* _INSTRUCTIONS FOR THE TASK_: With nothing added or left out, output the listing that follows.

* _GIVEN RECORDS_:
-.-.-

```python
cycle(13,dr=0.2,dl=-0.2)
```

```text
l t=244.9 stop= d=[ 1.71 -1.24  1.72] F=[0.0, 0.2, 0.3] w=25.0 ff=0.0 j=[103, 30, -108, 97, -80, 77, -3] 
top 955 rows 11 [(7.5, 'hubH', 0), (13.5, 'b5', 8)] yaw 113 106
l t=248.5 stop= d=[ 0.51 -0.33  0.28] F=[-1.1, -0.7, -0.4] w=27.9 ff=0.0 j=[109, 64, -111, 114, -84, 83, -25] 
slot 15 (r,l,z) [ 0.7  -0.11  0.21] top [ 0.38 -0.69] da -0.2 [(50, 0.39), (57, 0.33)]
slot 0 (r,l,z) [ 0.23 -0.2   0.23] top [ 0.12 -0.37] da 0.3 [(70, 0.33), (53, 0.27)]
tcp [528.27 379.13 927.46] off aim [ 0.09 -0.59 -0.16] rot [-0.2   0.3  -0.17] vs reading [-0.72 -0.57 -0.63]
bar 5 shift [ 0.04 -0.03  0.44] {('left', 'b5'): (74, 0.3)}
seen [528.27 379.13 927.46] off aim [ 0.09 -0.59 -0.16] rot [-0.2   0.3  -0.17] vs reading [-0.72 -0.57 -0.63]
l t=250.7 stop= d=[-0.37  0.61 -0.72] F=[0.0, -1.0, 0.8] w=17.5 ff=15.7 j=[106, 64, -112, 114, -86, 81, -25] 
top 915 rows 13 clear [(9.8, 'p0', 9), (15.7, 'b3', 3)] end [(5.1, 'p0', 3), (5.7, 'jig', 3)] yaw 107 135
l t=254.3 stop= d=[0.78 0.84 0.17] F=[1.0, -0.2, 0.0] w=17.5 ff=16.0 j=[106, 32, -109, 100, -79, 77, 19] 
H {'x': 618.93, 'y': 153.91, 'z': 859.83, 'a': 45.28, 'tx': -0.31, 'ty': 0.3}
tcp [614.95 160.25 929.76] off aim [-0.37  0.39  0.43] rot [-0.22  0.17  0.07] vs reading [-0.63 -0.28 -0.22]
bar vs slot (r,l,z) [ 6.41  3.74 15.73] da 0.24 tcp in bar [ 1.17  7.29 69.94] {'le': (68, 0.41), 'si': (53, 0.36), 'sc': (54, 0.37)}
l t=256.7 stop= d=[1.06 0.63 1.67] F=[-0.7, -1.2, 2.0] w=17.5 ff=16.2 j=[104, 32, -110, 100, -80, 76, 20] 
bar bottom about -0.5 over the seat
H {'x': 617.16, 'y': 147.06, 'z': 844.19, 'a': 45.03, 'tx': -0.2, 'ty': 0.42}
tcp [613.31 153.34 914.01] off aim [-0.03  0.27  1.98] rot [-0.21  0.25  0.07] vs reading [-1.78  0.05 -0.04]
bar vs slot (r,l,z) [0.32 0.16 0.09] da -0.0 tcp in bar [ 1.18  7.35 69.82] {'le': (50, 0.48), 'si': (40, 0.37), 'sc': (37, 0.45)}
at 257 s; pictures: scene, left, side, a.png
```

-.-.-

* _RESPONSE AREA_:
```python
cycle(13,dr=0.2,dl=-0.2)
```

```text
l t=244.9 stop= d=[ 1.71 -1.24  1.72] F=[0.0, 0.2, 0.3] w=25.0 ff=0.0 j=[103, 30, -108, 97, -80, 77, -3] 
top 955 rows 11 [(7.5, 'hubH', 0), (13.5, 'b5', 8)] yaw 113 106
l t=248.5 stop= d=[ 0.51 -0.33  0.28] F=[-1.1, -0.7, -0.4] w=27.9 ff=0.0 j=[109, 64, -111, 114, -84, 83, -25] 
slot 15 (r,l,z) [ 0.7  -0.11  0.21] top [ 0.38 -0.69] da -0.2 [(50, 0.39), (57, 0.33)]
slot 0 (r,l,z) [ 0.23 -0.2   0.23] top [ 0.12 -0.37] da 0.3 [(70, 0.33), (53, 0.27)]
tcp [528.27 379.13 927.46] off aim [ 0.09 -0.59 -0.16] rot [-0.2   0.3  -0.17] vs reading [-0.72 -0.57 -0.63]
bar 5 shift [ 0.04 -0.03  0.44] {('left', 'b5'): (74, 0.3)}
seen [528.27 379.13 927.46] off aim [ 0.09 -0.59 -0.16] rot [-0.2   0.3  -0.17] vs reading [-0.72 -0.57 -0.63]
l t=250.7 stop= d=[-0.37  0.61 -0.72] F=[0.0, -1.0, 0.8] w=17.5 ff=15.7 j=[106, 64, -112, 114, -86, 81, -25] 
top 915 rows 13 clear [(9.8, 'p0', 9), (15.7, 'b3', 3)] end [(5.1, 'p0', 3), (5.7, 'jig', 3)] yaw 107 135
l t=254.3 stop= d=[0.78 0.84 0.17] F=[1.0, -0.2, 0.0] w=17.5 ff=16.0 j=[106, 32, -109, 100, -79, 77, 19] 
H {'x': 618.93, 'y': 153.91, 'z': 859.83, 'a': 45.28, 'tx': -0.31, 'ty': 0.3}
tcp [614.95 160.25 929.76] off aim [-0.37  0.39  0.43] rot [-0.22  0.17  0.07] vs reading [-0.63 -0.28 -0.22]
bar vs slot (r,l,z) [ 6.41  3.74 15.73] da 0.24 tcp in bar [ 1.17  7.29 69.94] {'le': (68, 0.41), 'si': (53, 0.36), 'sc': (54, 0.37)}
l t=256.7 stop= d=[1.06 0.63 1.67] F=[-0.7, -1.2, 2.0] w=17.5 ff=16.2 j=[104, 32, -110, 100, -80, 76, 20] 
bar bottom about -0.5 over the seat
H {'x': 617.16, 'y': 147.06, 'z': 844.19, 'a': 45.03, 'tx': -0.2, 'ty': 0.42}
tcp [613.31 153.34 914.01] off aim [-0.03  0.27  1.98] rot [-0.21  0.25  0.07] vs reading [-1.78  0.05 -0.04]
bar vs slot (r,l,z) [0.32 0.16 0.09] da -0.0 tcp in bar [ 1.18  7.35 69.82] {'le': (50, 0.48), 'si': (40, 0.37), 'sc': (37, 0.45)}
at 257 s; pictures: scene, left, side, a.png
```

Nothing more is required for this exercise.